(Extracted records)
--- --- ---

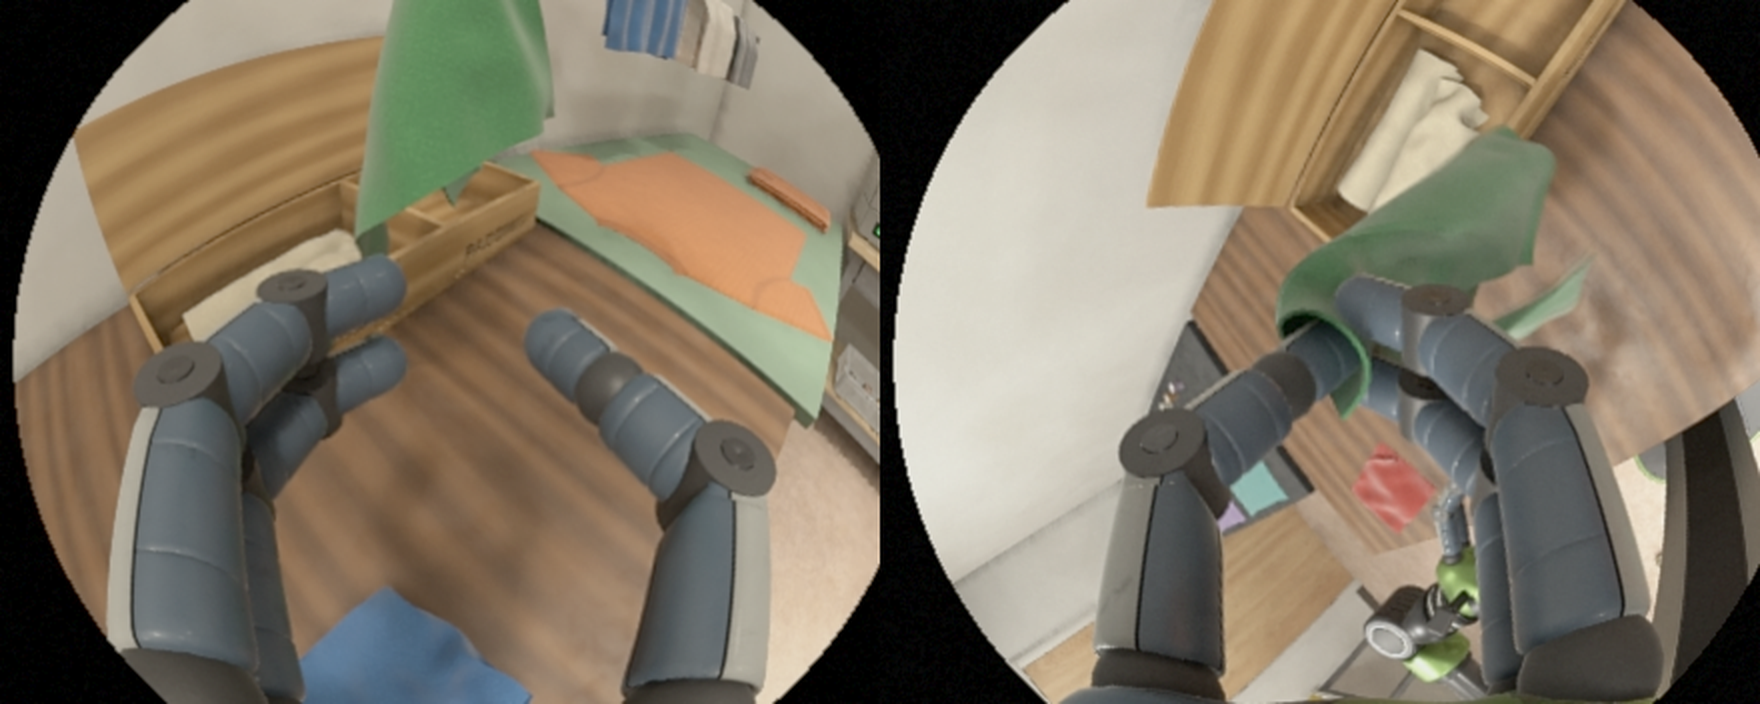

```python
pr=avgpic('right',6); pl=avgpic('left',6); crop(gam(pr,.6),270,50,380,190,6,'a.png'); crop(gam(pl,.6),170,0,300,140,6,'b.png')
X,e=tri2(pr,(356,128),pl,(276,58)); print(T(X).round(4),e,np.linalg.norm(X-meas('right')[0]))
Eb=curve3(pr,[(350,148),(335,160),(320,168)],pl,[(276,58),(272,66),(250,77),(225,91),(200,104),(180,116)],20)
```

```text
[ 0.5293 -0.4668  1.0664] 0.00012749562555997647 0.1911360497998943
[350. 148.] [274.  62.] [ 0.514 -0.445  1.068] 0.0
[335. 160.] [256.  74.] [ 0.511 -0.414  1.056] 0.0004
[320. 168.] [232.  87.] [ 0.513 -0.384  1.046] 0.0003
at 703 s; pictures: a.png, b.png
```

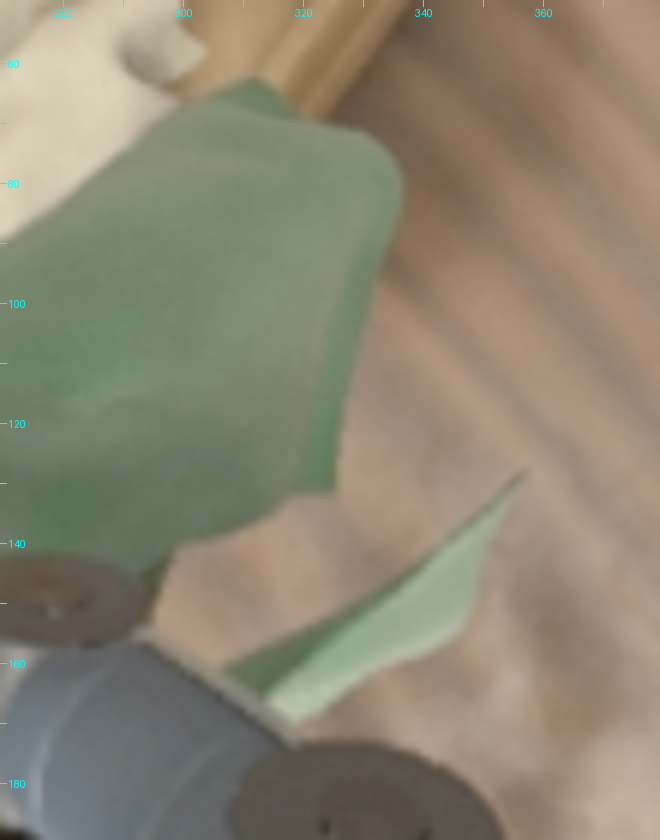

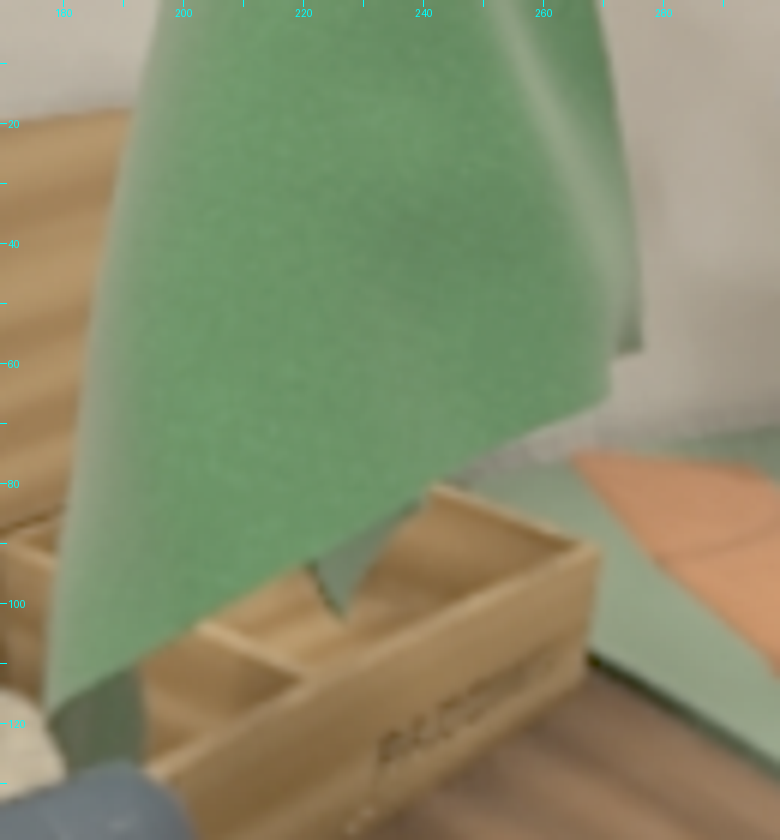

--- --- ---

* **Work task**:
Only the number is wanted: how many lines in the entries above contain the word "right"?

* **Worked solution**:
2